It’s nearly 9:00pm Monday night. Way later than I normally start any blog posts, let alone one I intend to publish tonight. My day got away from me. I don’t know about you, but lots of my days get away from me. Funny how day-to-day life makes that happen, isn’t it? If I go to bed tonight with one less item scratched off my mental to-do list than I added throughout the day, I’ll consider that a win.
I planned to post a blog entry today. Typically I like to post in the morning – by noon at the very latest because my best hours for creativity are early, before I get bogged down in the details of my day. But I just didn’t get to it. So after a day full of life, after I got the kids to bed and the kitchen picked up, I was all ready to sit down and do some mindless web surfing. Then I remembered I didn’t get a post done today.
My first instinct was to bag it. After all, I didn’t have anything in mind. If I wrote one quickly, it probably wouldn’t be my best work. It’ll be really short. There’s always tomorrow, etc. etc. etc.

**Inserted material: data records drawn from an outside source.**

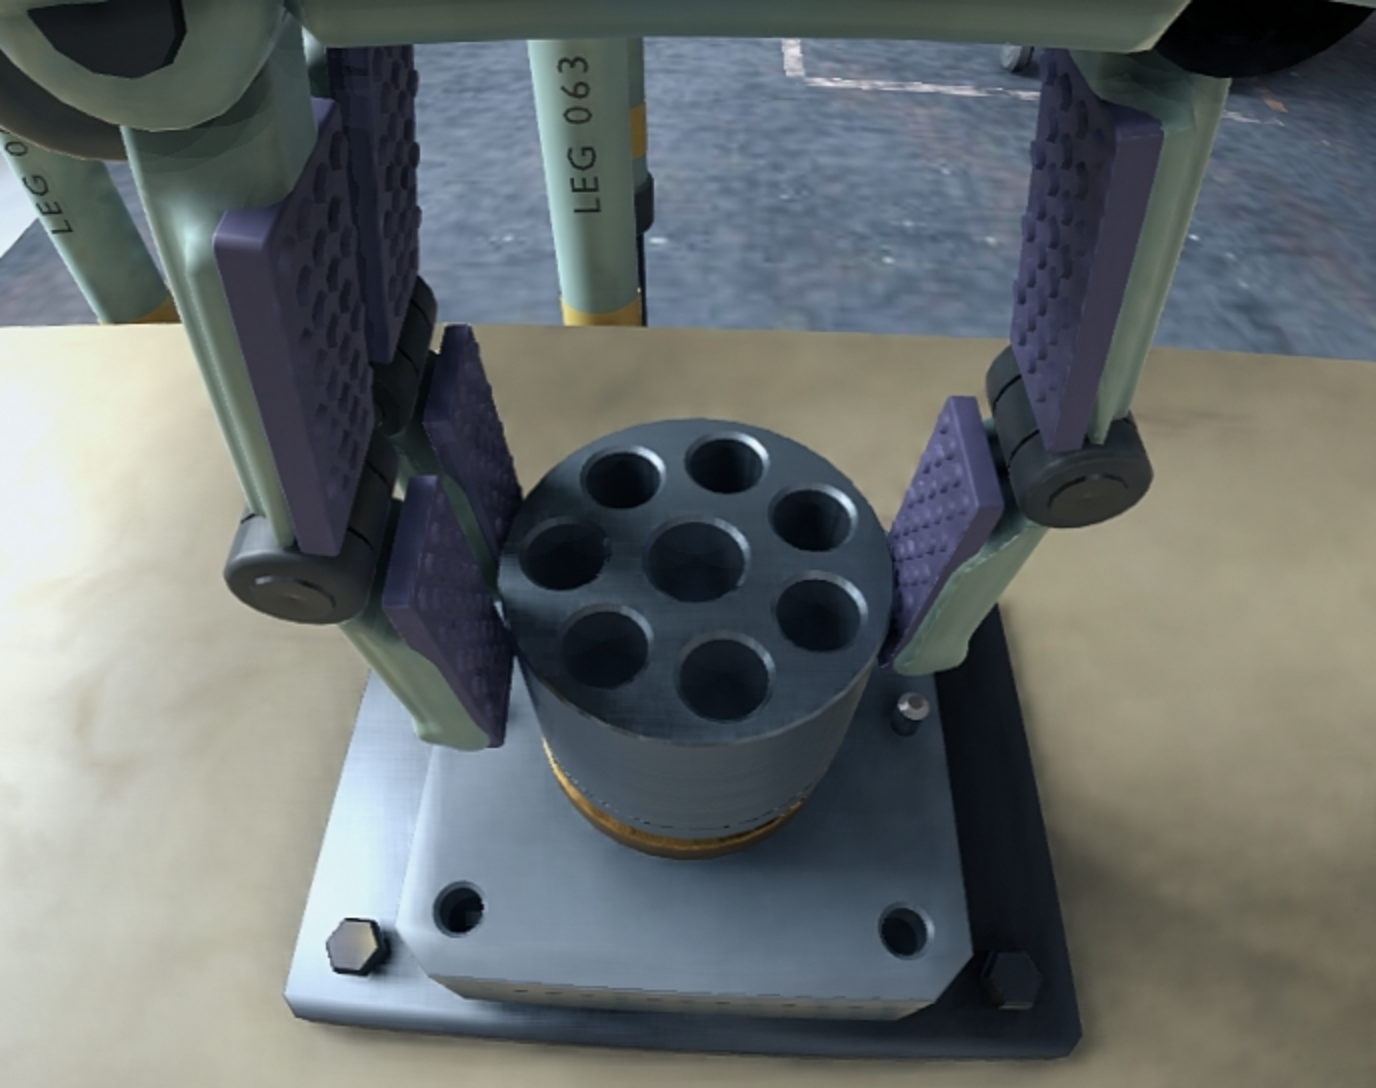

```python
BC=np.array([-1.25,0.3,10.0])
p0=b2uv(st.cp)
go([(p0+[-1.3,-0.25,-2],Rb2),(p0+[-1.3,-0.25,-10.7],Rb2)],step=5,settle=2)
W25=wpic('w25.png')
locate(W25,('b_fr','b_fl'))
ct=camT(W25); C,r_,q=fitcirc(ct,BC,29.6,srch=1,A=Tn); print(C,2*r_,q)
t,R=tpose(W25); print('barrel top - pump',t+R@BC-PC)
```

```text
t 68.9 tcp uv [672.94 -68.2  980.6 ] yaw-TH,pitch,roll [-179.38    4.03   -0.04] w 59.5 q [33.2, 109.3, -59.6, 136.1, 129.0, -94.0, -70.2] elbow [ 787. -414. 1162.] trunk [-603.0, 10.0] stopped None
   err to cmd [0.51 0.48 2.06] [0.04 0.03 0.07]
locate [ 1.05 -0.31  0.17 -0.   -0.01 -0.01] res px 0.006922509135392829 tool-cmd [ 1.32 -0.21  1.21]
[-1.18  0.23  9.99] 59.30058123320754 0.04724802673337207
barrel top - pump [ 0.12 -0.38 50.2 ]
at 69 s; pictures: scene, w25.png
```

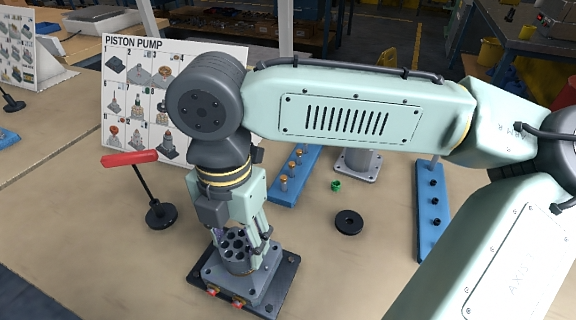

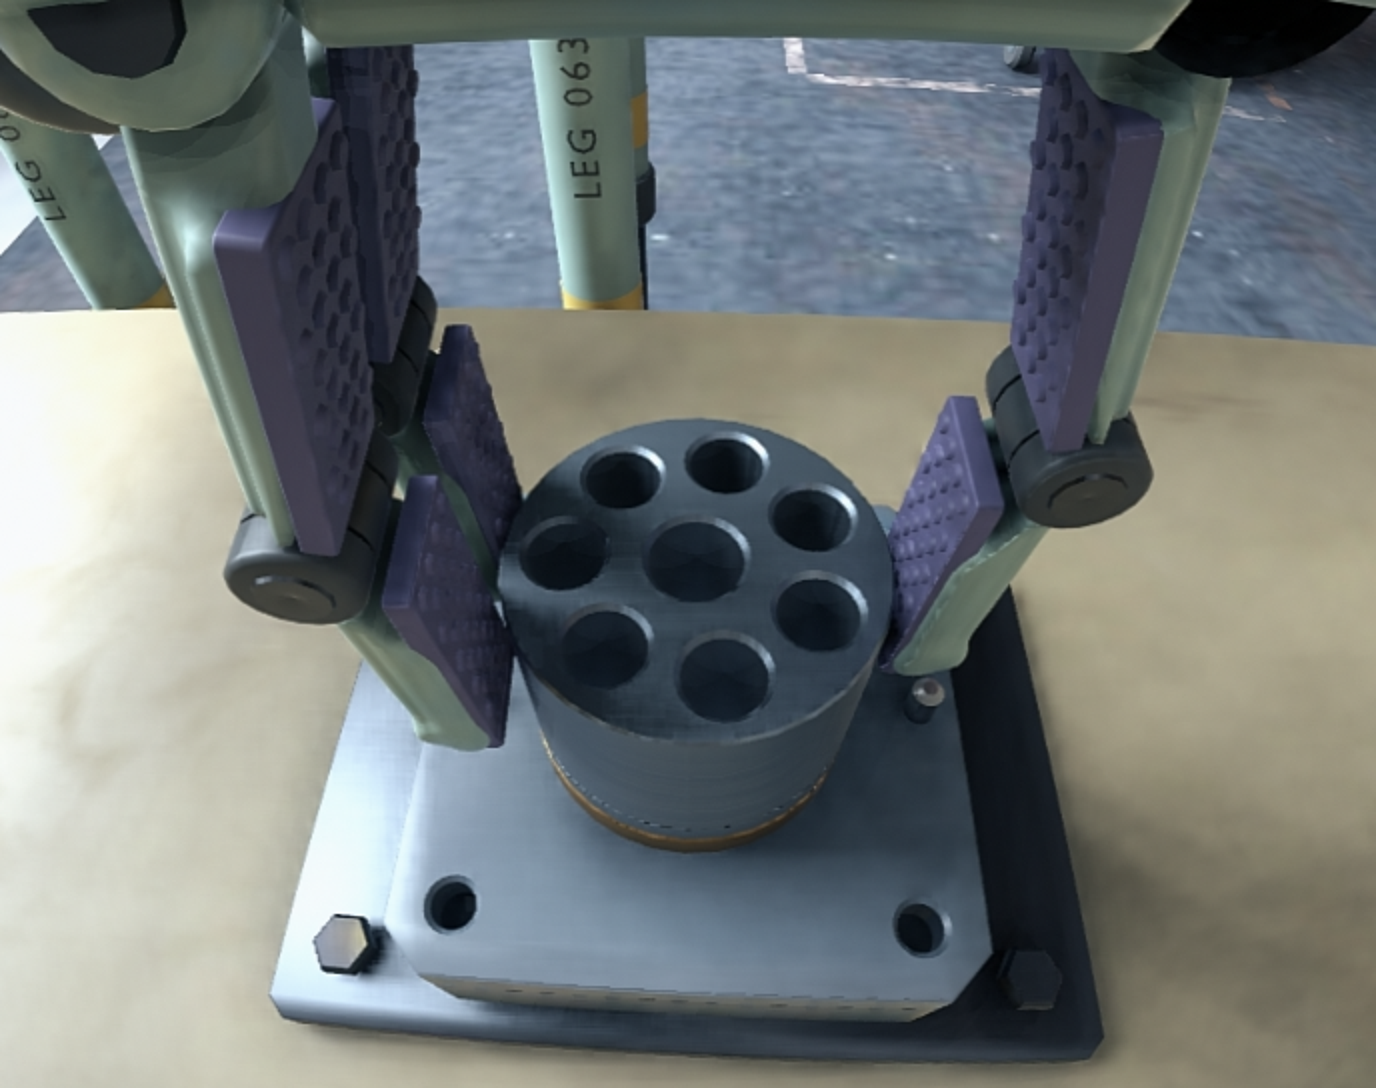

And posting later into the night – well, many people will have already closed out their computers for the day. My stats won’t be stellar. Who’s going to share it if they like it? Without time to edit and re-edit, the odds that you make a grammatical error increase. The logic part of my brain was clearly trying to win this argument. Then I thought of something else. So maybe not as many people will see this as they usually do. That’s okay. Because honestly, as much as I enjoy seeing that people have read my blog, ultimately I write for myself. I write about creativity because it helps me understand my own creativity and motivates me to live a more creative life in the midst of the busyness that happens every day.
So tonight, I choose creativity. Creativity that is imperfect and fumble-y and unplanned. Creativity for the sake of creativity – not numbers or hits or even for clarity or inspiration. Creativity because I can and I want to and I made a deal with myself that I chose to honor.
I’m sitting here writing when there are lots of other non-creative things I could be doing, and maybe according to the General inside my head, very likely the things I should be doing. But amazingly enough, when I get done writing tonight, all those things will still wait for me on my endless to-do list.
And at least I can go to bed knowing I got to check off the one I value the most.